(Résumé du document original qui suit, généré par une I.A.)
COMMENT LES CELLULES CANCER NAISSENT ELLES
Dans les milliards de cellules qui constituent nos organes, la souffrance n’est jamais également répartie. Cette réalité ouvre la porte à l’une des questions les plus délicates de la médecine moderne : comment naissent les cellules cancéreuses ? Si peu de scientifiques osent y répondre par crainte de perdre leur crédibilité, cette interrogation reste pourtant essentielle pour les malades qui attendent aujourd’hui leur guérison.
La sélection à l’envers
Sur des milliards de cellules soumises à des « mauvais traitements », une nouvelle pression de sélection s’exerce. Ce phénomène ressemble étrangement à celui qui a façonné les êtres vivants pendant trois milliards d’années d’évolution. Mais ici, il s’agit d’une sélection « à l’envers » : la population cellulaire, qui n’a plus le meilleur programme pour son milieu, se voit remplacée par une autre mieux adaptée, libérée des ordres constants du cerveau et de la protection de ses voisines.

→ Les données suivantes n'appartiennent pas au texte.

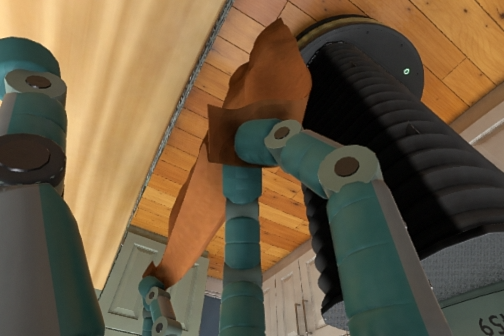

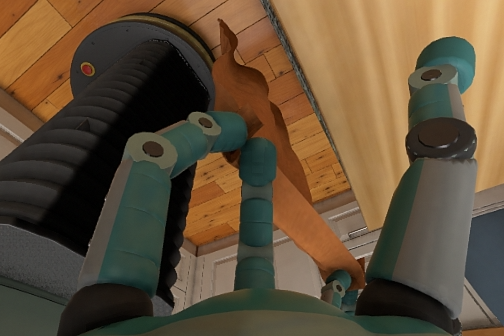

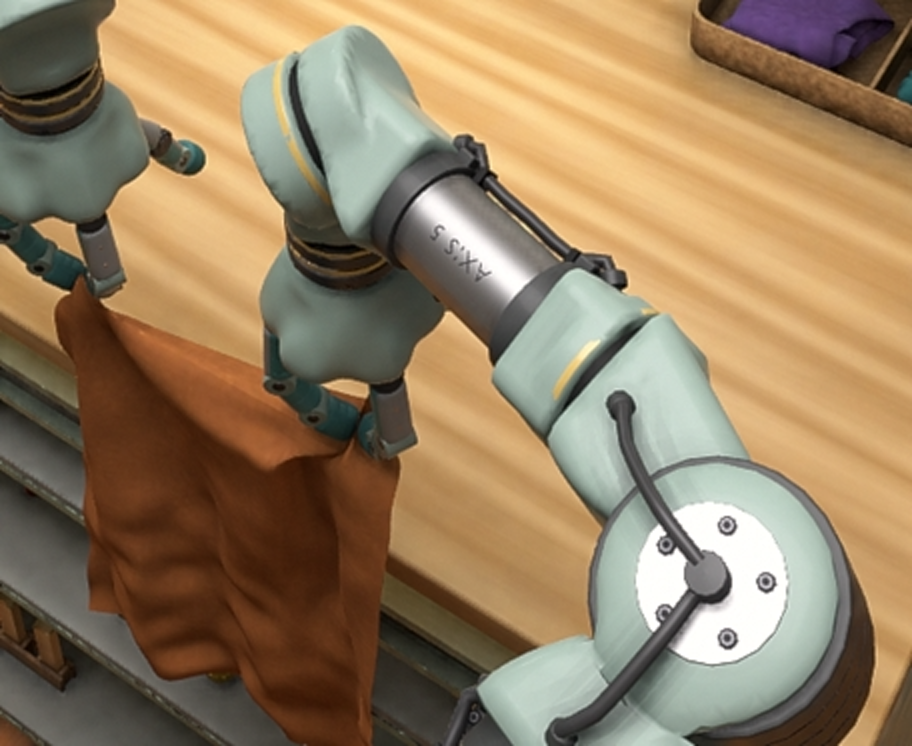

Dans ce milieu dégradé, les cellules ne perçoivent plus clairement les commandements provenant d’un cerveau perturbé et occupé « ailleurs ». Elles échangent difficilement avec leurs voisines qui ne leur assurent plus protection, nutrition et place dans le groupe. L’apparition d’une première cellule cancéreuse représente ainsi un recul considérable, une perte importante de performances et de sophistication par rapport à la perfection des cellules saines.
L’analogie du logiciel
Pour comprendre cette transformation, une comparaison informatique s’avère éclairante. Le noyau cellulaire, avec son ADN, fonctionne comme un ordinateur muni de son logiciel. Au cours de l’évolution, une très grande quantité de « versions » de ces logiciels a existé, responsable des ponts entre les espèces. Dans un organe en souffrance, l’anarchie règne : les impulsions électromagnétiques sont faibles ou absentes, les déchets et facteurs d’inflammation ont remplacé les nutriments de vie.
C’est dans ce désordre que survient le retour d’un édifice propre à une forme archaïque de vie abandonnée depuis des millions d’années. Sur des milliards de tentatives, il suffit d’une seule rencontre réussie entre un morceau de logiciel ADN et des morceaux de cellules à la dérive pour que le monstre transparent au système immunitaire se forme.
Le rôle central du cerveau
Le problème tourne essentiellement autour d’un cerveau « emboucané », intoxiqué, et de la négligence de la « police immunitaire » trop faible pour reconnaître les cellules étrangères. Ces dernières ont su fabriquer de faux passeports ou des cartes d’identité passe-partout, à l’abri desquels elles se multiplient sans frein jusqu’à occuper les points clés de l’organisme hôte.
À la conception d’un individu, cerveau et organes figurent en devenir dans la même cellule. Leur séparation n’intervient qu’à la mort. La cellule cancéreuse est là parce que l’identité de la communauté cellulaire ne peut plus s’affirmer, vibrer sur les mêmes mélodies, se relier à une structure centrale qui lui donne le rythme pour répondre aux besoins de l’ensemble du corps. D’une certaine façon, elle représente aussi une solution à un état critique.